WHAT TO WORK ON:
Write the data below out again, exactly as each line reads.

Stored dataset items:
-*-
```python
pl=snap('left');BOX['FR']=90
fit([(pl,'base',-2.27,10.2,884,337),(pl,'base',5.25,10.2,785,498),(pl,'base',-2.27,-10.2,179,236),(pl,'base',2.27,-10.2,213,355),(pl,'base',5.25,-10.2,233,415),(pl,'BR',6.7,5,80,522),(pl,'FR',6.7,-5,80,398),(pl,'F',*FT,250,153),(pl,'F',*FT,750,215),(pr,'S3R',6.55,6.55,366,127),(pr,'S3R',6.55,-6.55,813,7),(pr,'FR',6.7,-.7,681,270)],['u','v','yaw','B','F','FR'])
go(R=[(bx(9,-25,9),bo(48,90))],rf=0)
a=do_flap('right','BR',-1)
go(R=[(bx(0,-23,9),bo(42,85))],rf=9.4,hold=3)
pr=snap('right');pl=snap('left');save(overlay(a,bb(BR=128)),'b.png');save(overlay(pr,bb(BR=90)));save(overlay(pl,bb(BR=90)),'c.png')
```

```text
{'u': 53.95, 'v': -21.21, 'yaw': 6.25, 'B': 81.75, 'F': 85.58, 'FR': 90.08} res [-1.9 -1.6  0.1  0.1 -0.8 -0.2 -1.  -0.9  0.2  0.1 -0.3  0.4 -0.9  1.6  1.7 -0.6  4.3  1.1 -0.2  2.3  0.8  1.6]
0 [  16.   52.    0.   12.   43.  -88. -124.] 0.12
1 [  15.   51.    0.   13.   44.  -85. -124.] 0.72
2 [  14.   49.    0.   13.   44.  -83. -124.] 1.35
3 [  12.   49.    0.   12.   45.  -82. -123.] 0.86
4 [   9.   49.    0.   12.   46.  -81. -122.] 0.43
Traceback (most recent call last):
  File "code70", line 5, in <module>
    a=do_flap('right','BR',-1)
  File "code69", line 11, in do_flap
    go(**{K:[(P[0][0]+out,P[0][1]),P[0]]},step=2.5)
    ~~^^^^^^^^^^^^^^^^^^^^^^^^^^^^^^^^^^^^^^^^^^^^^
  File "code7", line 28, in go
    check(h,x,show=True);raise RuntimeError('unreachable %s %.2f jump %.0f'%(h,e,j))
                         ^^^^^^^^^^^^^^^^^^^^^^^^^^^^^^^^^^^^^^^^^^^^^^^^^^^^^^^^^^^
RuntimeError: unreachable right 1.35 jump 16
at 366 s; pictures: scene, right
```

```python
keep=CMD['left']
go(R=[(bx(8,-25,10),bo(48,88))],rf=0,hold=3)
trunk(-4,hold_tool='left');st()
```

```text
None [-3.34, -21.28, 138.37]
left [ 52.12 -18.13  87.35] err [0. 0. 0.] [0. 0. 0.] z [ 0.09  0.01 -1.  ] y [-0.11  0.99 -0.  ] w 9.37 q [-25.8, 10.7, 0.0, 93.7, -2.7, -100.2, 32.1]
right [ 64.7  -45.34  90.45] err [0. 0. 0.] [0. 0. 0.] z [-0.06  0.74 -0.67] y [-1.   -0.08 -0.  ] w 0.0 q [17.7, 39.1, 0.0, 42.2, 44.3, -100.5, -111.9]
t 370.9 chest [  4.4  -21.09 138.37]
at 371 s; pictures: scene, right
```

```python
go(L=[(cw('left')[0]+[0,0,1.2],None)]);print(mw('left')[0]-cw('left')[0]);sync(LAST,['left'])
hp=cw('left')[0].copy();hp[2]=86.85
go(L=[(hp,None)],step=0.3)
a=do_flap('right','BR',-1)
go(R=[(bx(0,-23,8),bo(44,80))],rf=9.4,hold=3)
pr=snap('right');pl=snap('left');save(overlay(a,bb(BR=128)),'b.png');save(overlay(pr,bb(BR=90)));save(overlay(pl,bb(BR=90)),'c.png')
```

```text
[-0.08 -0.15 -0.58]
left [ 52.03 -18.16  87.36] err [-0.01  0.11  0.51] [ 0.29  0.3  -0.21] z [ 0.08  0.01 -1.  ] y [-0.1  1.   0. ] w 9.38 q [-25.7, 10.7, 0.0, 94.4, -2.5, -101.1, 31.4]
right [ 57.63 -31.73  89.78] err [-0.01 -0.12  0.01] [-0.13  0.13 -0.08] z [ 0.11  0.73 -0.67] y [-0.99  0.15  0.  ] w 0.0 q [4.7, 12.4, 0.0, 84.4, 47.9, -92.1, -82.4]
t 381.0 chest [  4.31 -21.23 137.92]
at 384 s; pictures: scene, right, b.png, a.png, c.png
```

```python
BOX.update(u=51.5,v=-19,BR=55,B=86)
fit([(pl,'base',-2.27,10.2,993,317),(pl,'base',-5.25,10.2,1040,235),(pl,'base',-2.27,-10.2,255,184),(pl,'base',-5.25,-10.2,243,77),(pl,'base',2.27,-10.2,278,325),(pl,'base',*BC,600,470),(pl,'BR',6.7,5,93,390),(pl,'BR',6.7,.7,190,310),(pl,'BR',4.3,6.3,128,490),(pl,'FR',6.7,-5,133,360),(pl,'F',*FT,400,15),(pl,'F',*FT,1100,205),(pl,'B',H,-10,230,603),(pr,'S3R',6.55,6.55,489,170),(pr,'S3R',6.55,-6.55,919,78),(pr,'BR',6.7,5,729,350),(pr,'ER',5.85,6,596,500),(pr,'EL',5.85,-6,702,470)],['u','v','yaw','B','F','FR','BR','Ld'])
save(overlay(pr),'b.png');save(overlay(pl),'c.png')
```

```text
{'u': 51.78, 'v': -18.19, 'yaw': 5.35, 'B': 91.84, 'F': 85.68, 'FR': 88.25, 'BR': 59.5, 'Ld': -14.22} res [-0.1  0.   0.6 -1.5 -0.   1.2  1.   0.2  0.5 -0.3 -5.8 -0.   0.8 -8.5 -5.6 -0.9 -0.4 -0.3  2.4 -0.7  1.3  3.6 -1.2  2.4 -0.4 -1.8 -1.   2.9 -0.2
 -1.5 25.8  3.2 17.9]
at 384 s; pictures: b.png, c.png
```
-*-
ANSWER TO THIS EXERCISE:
```python
pl=snap('left');BOX['FR']=90
fit([(pl,'base',-2.27,10.2,884,337),(pl,'base',5.25,10.2,785,498),(pl,'base',-2.27,-10.2,179,236),(pl,'base',2.27,-10.2,213,355),(pl,'base',5.25,-10.2,233,415),(pl,'BR',6.7,5,80,522),(pl,'FR',6.7,-5,80,398),(pl,'F',*FT,250,153),(pl,'F',*FT,750,215),(pr,'S3R',6.55,6.55,366,127),(pr,'S3R',6.55,-6.55,813,7),(pr,'FR',6.7,-.7,681,270)],['u','v','yaw','B','F','FR'])
go(R=[(bx(9,-25,9),bo(48,90))],rf=0)
a=do_flap('right','BR',-1)
go(R=[(bx(0,-23,9),bo(42,85))],rf=9.4,hold=3)
pr=snap('right');pl=snap('left');save(overlay(a,bb(BR=128)),'b.png');save(overlay(pr,bb(BR=90)));save(overlay(pl,bb(BR=90)),'c.png')
```

```text
{'u': 53.95, 'v': -21.21, 'yaw': 6.25, 'B': 81.75, 'F': 85.58, 'FR': 90.08} res [-1.9 -1.6  0.1  0.1 -0.8 -0.2 -1.  -0.9  0.2  0.1 -0.3  0.4 -0.9  1.6  1.7 -0.6  4.3  1.1 -0.2  2.3  0.8  1.6]
0 [  16.   52.    0.   12.   43.  -88. -124.] 0.12
1 [  15.   51.    0.   13.   44.  -85. -124.] 0.72
2 [  14.   49.    0.   13.   44.  -83. -124.] 1.35
3 [  12.   49.    0.   12.   45.  -82. -123.] 0.86
4 [   9.   49.    0.   12.   46.  -81. -122.] 0.43
Traceback (most recent call last):
  File "code70", line 5, in <module>
    a=do_flap('right','BR',-1)
  File "code69", line 11, in do_flap
    go(**{K:[(P[0][0]+out,P[0][1]),P[0]]},step=2.5)
    ~~^^^^^^^^^^^^^^^^^^^^^^^^^^^^^^^^^^^^^^^^^^^^^
  File "code7", line 28, in go
    check(h,x,show=True);raise RuntimeError('unreachable %s %.2f jump %.0f'%(h,e,j))
                         ^^^^^^^^^^^^^^^^^^^^^^^^^^^^^^^^^^^^^^^^^^^^^^^^^^^^^^^^^^^
RuntimeError: unreachable right 1.35 jump 16
at 366 s; pictures: scene, right
```

```python
keep=CMD['left']
go(R=[(bx(8,-25,10),bo(48,88))],rf=0,hold=3)
trunk(-4,hold_tool='left');st()
```

```text
None [-3.34, -21.28, 138.37]
left [ 52.12 -18.13  87.35] err [0. 0. 0.] [0. 0. 0.] z [ 0.09  0.01 -1.  ] y [-0.11  0.99 -0.  ] w 9.37 q [-25.8, 10.7, 0.0, 93.7, -2.7, -100.2, 32.1]
right [ 64.7  -45.34  90.45] err [0. 0. 0.] [0. 0. 0.] z [-0.06  0.74 -0.67] y [-1.   -0.08 -0.  ] w 0.0 q [17.7, 39.1, 0.0, 42.2, 44.3, -100.5, -111.9]
t 370.9 chest [  4.4  -21.09 138.37]
at 371 s; pictures: scene, right
```

```python
go(L=[(cw('left')[0]+[0,0,1.2],None)]);print(mw('left')[0]-cw('left')[0]);sync(LAST,['left'])
hp=cw('left')[0].copy();hp[2]=86.85
go(L=[(hp,None)],step=0.3)
a=do_flap('right','BR',-1)
go(R=[(bx(0,-23,8),bo(44,80))],rf=9.4,hold=3)
pr=snap('right');pl=snap('left');save(overlay(a,bb(BR=128)),'b.png');save(overlay(pr,bb(BR=90)));save(overlay(pl,bb(BR=90)),'c.png')
```

```text
[-0.08 -0.15 -0.58]
left [ 52.03 -18.16  87.36] err [-0.01  0.11  0.51] [ 0.29  0.3  -0.21] z [ 0.08  0.01 -1.  ] y [-0.1  1.   0. ] w 9.38 q [-25.7, 10.7, 0.0, 94.4, -2.5, -101.1, 31.4]
right [ 57.63 -31.73  89.78] err [-0.01 -0.12  0.01] [-0.13  0.13 -0.08] z [ 0.11  0.73 -0.67] y [-0.99  0.15  0.  ] w 0.0 q [4.7, 12.4, 0.0, 84.4, 47.9, -92.1, -82.4]
t 381.0 chest [  4.31 -21.23 137.92]
at 384 s; pictures: scene, right, b.png, a.png, c.png
```

```python
BOX.update(u=51.5,v=-19,BR=55,B=86)
fit([(pl,'base',-2.27,10.2,993,317),(pl,'base',-5.25,10.2,1040,235),(pl,'base',-2.27,-10.2,255,184),(pl,'base',-5.25,-10.2,243,77),(pl,'base',2.27,-10.2,278,325),(pl,'base',*BC,600,470),(pl,'BR',6.7,5,93,390),(pl,'BR',6.7,.7,190,310),(pl,'BR',4.3,6.3,128,490),(pl,'FR',6.7,-5,133,360),(pl,'F',*FT,400,15),(pl,'F',*FT,1100,205),(pl,'B',H,-10,230,603),(pr,'S3R',6.55,6.55,489,170),(pr,'S3R',6.55,-6.55,919,78),(pr,'BR',6.7,5,729,350),(pr,'ER',5.85,6,596,500),(pr,'EL',5.85,-6,702,470)],['u','v','yaw','B','F','FR','BR','Ld'])
save(overlay(pr),'b.png');save(overlay(pl),'c.png')
```

```text
{'u': 51.78, 'v': -18.19, 'yaw': 5.35, 'B': 91.84, 'F': 85.68, 'FR': 88.25, 'BR': 59.5, 'Ld': -14.22} res [-0.1  0.   0.6 -1.5 -0.   1.2  1.   0.2  0.5 -0.3 -5.8 -0.   0.8 -8.5 -5.6 -0.9 -0.4 -0.3  2.4 -0.7  1.3  3.6 -1.2  2.4 -0.4 -1.8 -1.   2.9 -0.2
 -1.5 25.8  3.2 17.9]
at 384 s; pictures: b.png, c.png
```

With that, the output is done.